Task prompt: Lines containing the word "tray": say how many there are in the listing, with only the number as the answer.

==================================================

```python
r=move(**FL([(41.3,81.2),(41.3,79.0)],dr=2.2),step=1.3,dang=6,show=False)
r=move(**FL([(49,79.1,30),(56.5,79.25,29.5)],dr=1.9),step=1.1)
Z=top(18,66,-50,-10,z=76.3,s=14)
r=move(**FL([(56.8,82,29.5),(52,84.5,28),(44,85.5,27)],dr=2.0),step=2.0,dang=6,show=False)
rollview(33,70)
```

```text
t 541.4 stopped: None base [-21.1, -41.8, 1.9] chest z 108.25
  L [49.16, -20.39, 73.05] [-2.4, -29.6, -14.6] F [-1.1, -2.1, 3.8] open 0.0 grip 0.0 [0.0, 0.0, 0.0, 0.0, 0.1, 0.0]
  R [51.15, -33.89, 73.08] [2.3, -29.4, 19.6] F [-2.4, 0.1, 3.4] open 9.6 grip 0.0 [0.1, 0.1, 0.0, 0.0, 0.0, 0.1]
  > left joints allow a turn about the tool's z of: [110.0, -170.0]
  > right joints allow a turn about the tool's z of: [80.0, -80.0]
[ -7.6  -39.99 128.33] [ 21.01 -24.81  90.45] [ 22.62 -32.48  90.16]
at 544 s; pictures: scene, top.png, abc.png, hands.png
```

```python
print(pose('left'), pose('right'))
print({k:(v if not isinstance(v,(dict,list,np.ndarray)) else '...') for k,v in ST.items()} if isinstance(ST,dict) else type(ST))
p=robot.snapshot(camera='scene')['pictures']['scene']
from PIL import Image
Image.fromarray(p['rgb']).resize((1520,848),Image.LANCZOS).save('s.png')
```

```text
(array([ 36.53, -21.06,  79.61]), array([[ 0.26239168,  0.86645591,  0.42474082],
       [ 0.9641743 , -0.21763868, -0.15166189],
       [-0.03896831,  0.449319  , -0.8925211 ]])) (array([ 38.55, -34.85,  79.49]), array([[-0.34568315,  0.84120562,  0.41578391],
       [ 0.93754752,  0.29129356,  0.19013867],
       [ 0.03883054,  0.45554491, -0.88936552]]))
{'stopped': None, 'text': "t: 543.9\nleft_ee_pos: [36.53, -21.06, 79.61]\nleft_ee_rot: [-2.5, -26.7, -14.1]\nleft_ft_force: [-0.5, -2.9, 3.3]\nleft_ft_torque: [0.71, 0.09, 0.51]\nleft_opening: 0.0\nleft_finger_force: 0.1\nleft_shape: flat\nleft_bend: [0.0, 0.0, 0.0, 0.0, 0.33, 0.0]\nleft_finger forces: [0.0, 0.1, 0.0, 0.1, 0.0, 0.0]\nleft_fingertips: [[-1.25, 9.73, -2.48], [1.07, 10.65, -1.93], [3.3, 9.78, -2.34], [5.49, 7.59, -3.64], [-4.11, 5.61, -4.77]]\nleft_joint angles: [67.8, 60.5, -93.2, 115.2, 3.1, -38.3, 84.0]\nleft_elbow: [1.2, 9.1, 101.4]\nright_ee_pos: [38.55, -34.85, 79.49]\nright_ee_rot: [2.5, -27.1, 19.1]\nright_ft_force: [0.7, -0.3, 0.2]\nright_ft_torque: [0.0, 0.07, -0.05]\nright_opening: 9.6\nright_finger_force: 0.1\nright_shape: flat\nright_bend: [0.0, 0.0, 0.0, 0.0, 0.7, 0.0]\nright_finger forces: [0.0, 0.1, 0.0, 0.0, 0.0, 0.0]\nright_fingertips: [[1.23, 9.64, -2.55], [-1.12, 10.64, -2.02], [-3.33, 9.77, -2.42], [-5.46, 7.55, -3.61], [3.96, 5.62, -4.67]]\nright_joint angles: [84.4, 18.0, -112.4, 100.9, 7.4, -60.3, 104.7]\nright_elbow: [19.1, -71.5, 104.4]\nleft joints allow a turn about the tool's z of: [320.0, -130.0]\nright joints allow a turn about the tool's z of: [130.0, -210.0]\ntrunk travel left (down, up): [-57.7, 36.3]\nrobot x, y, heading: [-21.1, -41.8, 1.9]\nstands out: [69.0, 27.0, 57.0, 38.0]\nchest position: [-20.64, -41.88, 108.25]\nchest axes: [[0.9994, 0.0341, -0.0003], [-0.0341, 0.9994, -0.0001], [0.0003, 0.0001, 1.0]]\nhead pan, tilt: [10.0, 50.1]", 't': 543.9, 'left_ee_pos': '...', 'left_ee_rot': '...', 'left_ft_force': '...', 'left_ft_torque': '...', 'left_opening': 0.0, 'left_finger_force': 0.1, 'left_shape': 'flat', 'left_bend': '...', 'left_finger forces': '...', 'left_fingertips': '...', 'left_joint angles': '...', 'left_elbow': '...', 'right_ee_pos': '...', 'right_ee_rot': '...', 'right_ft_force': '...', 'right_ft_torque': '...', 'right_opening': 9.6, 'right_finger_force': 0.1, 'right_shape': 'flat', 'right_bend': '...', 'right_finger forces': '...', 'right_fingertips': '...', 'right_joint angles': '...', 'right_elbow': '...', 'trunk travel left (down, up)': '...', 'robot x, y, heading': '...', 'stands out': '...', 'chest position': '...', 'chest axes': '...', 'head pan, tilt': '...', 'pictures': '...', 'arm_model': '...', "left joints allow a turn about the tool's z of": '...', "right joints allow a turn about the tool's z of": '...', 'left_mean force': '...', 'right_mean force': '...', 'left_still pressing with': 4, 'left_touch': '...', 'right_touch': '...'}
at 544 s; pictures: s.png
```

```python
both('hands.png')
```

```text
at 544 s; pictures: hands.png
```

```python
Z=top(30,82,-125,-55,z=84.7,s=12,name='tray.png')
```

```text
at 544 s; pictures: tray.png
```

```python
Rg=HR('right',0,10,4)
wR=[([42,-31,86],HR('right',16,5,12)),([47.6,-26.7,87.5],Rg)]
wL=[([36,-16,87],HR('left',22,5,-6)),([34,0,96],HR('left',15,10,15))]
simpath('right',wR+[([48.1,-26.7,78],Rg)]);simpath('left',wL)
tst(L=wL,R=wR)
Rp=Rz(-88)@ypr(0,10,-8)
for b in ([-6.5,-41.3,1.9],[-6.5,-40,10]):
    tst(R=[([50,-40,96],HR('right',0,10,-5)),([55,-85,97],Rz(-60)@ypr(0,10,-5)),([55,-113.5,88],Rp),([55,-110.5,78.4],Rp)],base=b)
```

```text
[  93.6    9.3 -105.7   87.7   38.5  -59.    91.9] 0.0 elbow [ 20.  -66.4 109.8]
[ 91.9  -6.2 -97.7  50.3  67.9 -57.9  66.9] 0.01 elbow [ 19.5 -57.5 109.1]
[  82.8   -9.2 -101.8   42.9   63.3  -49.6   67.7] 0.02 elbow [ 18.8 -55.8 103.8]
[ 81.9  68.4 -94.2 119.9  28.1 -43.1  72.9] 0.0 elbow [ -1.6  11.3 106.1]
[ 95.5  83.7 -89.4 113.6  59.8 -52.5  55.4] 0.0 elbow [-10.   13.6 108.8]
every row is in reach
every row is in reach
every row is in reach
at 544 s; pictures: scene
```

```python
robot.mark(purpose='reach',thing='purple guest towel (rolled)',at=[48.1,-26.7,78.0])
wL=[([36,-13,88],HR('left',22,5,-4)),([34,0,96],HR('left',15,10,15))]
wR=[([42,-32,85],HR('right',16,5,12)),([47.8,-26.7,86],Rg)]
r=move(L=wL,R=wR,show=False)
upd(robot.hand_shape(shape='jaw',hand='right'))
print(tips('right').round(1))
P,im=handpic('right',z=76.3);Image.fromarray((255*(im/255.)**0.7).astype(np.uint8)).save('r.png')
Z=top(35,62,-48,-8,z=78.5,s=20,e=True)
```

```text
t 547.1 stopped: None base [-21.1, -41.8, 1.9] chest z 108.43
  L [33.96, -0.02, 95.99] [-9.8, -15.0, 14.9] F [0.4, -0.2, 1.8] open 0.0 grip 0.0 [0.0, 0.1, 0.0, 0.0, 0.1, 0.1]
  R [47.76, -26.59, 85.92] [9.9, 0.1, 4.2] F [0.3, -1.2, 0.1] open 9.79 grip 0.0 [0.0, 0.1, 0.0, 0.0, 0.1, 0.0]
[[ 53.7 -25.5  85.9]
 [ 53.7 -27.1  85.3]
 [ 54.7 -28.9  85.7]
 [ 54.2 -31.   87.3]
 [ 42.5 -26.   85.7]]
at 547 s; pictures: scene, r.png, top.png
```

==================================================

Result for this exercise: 2